У него хотя и подороже, чем у других, но все отменное, свежее, даже поставляет устриц к столу барона Sergio.
Если Базиль и обманет тебя, то не намного, но зато подскажет, что и сколько лучше купить. – Lucio недоверчиво оглядел трактирщика, который пытался казаться спокойным, кусал губы, щелкал зубами и думал, что, выглядит величественно.
– Тебе пришло в голову из племянницы сделать аристократку? – Lucio почувствовал необычайную легкость в животе, словно в него во время грозы ударила молния, поднял руки, словно сдавался на милость трактирщика, через силу улыбнулся.
– Нет, только личное, никаких аристократок, – Claus похлопал управляющего по плечу. – Надеюсь, что ты заглянешь в мой трактир, чтобы потратить все свои деньги, но мы с тобой не поругаемся из-за этого пустяка.
– Конечно, друзья, – Lucio зажал ладошку трактирщика в своих руках, пристально смотрел в его глаза. – Сам не знаю, почему на меня так влияют женские платья.
Хочу выяснить, кто я, но не знаю, с кого начать.
Денег у меня много, но иногда налетает неожиданная осенняя грусть, лопаются ниточки в мозгу, и я думаю, что все кончено.
Чувство надежды на будущее, ощущение, что я еще что-то могу на жизненном пути, – все пропадает.

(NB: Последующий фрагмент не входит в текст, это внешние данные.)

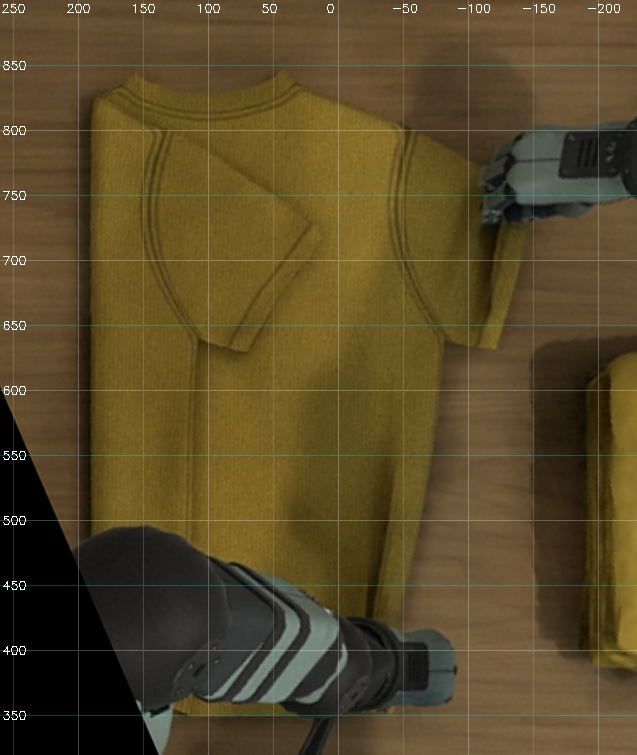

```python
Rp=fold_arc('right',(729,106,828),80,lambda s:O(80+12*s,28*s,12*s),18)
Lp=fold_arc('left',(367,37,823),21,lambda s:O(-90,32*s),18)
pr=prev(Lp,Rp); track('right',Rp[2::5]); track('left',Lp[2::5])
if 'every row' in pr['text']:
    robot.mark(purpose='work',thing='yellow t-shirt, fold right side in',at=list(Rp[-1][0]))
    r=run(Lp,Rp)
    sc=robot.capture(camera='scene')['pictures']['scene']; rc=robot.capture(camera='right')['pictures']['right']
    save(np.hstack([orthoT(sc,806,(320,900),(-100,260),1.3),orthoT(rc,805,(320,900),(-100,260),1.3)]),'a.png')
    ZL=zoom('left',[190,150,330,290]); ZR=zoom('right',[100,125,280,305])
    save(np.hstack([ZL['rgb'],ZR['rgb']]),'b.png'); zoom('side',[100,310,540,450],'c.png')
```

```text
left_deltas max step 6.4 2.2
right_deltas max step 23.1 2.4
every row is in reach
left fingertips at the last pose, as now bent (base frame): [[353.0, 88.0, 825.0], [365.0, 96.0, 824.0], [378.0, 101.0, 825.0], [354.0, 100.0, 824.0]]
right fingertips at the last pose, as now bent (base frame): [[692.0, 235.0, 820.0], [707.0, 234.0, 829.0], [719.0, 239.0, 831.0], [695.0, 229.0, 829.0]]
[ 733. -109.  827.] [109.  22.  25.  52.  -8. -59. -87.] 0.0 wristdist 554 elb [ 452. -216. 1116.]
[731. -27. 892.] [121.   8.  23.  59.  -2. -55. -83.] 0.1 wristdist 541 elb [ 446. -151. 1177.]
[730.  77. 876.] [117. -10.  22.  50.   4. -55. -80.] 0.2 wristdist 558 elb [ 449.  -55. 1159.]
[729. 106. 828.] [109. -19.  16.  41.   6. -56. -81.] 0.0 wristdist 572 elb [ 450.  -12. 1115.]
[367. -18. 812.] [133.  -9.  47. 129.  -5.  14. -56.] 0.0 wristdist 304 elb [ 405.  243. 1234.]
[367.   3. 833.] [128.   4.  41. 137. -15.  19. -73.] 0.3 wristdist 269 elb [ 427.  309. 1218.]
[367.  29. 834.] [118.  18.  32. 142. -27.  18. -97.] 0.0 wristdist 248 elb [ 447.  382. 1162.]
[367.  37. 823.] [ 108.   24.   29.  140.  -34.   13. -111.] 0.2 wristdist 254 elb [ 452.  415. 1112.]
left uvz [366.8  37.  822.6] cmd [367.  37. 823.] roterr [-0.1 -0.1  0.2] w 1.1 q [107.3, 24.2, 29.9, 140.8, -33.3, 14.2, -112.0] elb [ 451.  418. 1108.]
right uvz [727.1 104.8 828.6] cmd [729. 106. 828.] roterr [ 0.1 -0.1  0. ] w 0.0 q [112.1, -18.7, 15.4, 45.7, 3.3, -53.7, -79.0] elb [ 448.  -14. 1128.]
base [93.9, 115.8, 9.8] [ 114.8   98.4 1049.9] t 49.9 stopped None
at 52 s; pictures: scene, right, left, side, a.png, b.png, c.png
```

Перед глазами встает могильный холм, и я его не могу обойти по кривой, схожу с ума. – Lucio улыбнулся, показывал, что Claus может по-разному понимать его слова: серьезно, или в шутку. – Claus, ты не хочешь приобрести одно женское платье для себя? – управляющий зажал ладошкой рот трактирщика, не давал вырваться отказу. – Подумай сначала.
Или туфли, женские туфли?
Никогда не приходила мысль почувствовать себя в другом роде, и поверь мне, в женской одежде у тебя будет крутой вид. – Lucio не отпускал руку трактирщика. – Только не подумай, что за моим этим предложением кроется нечто большее, чем желание развеселить тебя.
Актеры мужчины для смеха переодеваются в женское белье, и никто не осуждает их.
Просто станешь модником.
Изящество не означает...
– Lucio, я понял тебя, – Claus нежно потрепал бородку управляющего лавкой модной дорогой одежды. – Изящество превыше всего.

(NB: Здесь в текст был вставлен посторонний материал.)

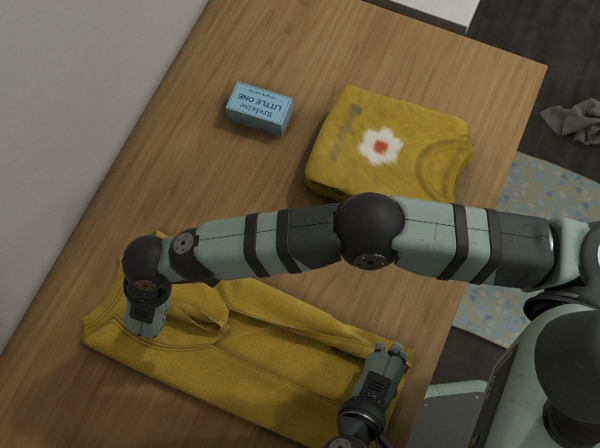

Если я откажусь носить женскую одежду, то потеряю покровительство многих господ, если соглашусь, то нищие оборванцы перестанут ходить в мой трактир, и мои доходы резко упадут.
Поверь, ради денег я готов на все, хоть голым танцевать на столе... ради достойных денег.
Но мне кажется, что выходить к посетителям в женском платье еще не наступило время.
– Так ты не выходи, для себя купи и тайно танцуй в алом платье один в дальней комнате.
– Я тебе очень благодарен за совет, очень ценю его, и особо ценю голубое платье для моей племянницы.
Оно очень ценное со всех точек зрения. – Claus поклонился, на этот раз он вышел и не возвращался больше в лавку к Lucio.
Он легко нашел Базиля в рыбных рядах.
Базиль знал его, и он знал Базиля.
Мимо трактира Claus редко кто проходит, не захаживали туда лишь дамы и аристократы.
– Хочешь составить мне конкуренцию? – Базиль накладывал в лоток мерзкие, по мнению Claus, раковины. – Переделаешь свой трактир в ресторан с морепродуктами?
А куда же простой народ будет заходить выпить?
– Устрицы для моей племянницы, – Claus придерживался придуманной легенды о блондинке.
– Дорого же тебе обойдется племянница, – Базиль улыбкой показал, что не верит ни в какую племянницу. – В нашем возрасте племянницы слишком дорого стоят для нас.
– Это не то, о чем ты подумал, – Claus расплатился, в досаде сжал губы, что слишком дорого стоят устрицы, а толку с них мало.
"Нет, я ошибаюсь, в устрицах и в дорогом платье польза для меня.
Я покупаю свою мечту детства, Венеру, а ни у Базиля, ни у Lucio нет подобной мечты, потому что она сидит у меня в подвале". – Claus от избытка чувств подпрыгнул, чем удивил Базиля до икоты.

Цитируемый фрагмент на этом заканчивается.